I think the way people do it is by making a script that gets the hostnames and updates the alias, then just schedule it in pfsense. I’ve also seen ASN based routing using a script, but that’ll only work on large services that use their own AS. If the service is large enough, they might predictably use IPs from the same CIDR, so if you spend some time collecting the relevant IPs, you might find that even when the hostnames are new and random, they always go to the same pool of IPs, that’s the lazy way I did selective routing to GitHub since it was always the same subnet.
That’s what I do. 1.6TB currently on rsync.net, only my personal artifacts excluding all media that can be reacquired and it’s a reasonable $10/mo. Synced daily at 4am.
If I wanted my backups to include my media collection or anything exceeding several TB, I would build a second NAS and drop it at my parents’.

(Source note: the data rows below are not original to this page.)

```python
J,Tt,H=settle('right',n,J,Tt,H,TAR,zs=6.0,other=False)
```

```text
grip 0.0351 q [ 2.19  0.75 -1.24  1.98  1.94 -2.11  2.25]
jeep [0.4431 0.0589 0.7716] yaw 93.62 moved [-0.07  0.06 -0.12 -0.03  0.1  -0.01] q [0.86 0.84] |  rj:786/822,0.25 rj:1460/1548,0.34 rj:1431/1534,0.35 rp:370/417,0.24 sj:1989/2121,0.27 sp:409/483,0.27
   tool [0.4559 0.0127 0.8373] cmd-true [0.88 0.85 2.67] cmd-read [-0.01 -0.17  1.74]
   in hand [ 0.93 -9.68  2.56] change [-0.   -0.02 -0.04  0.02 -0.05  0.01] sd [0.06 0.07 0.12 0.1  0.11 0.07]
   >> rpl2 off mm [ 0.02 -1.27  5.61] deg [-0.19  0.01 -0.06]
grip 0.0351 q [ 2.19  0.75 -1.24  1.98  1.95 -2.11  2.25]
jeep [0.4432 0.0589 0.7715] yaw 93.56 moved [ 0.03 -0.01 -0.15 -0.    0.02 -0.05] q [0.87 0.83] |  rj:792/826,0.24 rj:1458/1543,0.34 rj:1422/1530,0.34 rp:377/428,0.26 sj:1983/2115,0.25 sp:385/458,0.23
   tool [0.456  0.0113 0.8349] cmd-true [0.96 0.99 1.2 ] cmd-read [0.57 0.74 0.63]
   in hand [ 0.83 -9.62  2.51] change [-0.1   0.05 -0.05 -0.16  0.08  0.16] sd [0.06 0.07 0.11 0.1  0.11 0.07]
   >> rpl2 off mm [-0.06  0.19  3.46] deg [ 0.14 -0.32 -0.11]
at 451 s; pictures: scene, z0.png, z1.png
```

I noticed the article mentioned Dropbox, g drive, and OneDrive and I was curious and from searching around it seems you can also use ftp and ssh. That’s super cool, being able to script an auto backup to my NAS makes this a lot more appealing.
I use gluetun to connect specific docker containers to a VPN without interfering with other networking, since it’s all self contained. It also has lots of providers built in which is convenient so you can just set the provider, your password, and your preferred region instead of needing to manually enter connection details manage lists of servers (it automatically updates it’s own cached server list from your provider, through the VPN connection itself)
Another nice feature is that it supports scripts for port forwarding, which works out of the box for some providers. So it can automatically get the forwarded port and then execute a custom script to set that port in your torrent client, soulseek, or whatever.
I could just use a wireguard or openvpn container, but this also makes it easy to hop between vpn providers just by swapping the connection details regardless of whether the providers only support wg or openvpn. Just makes it a little more universal.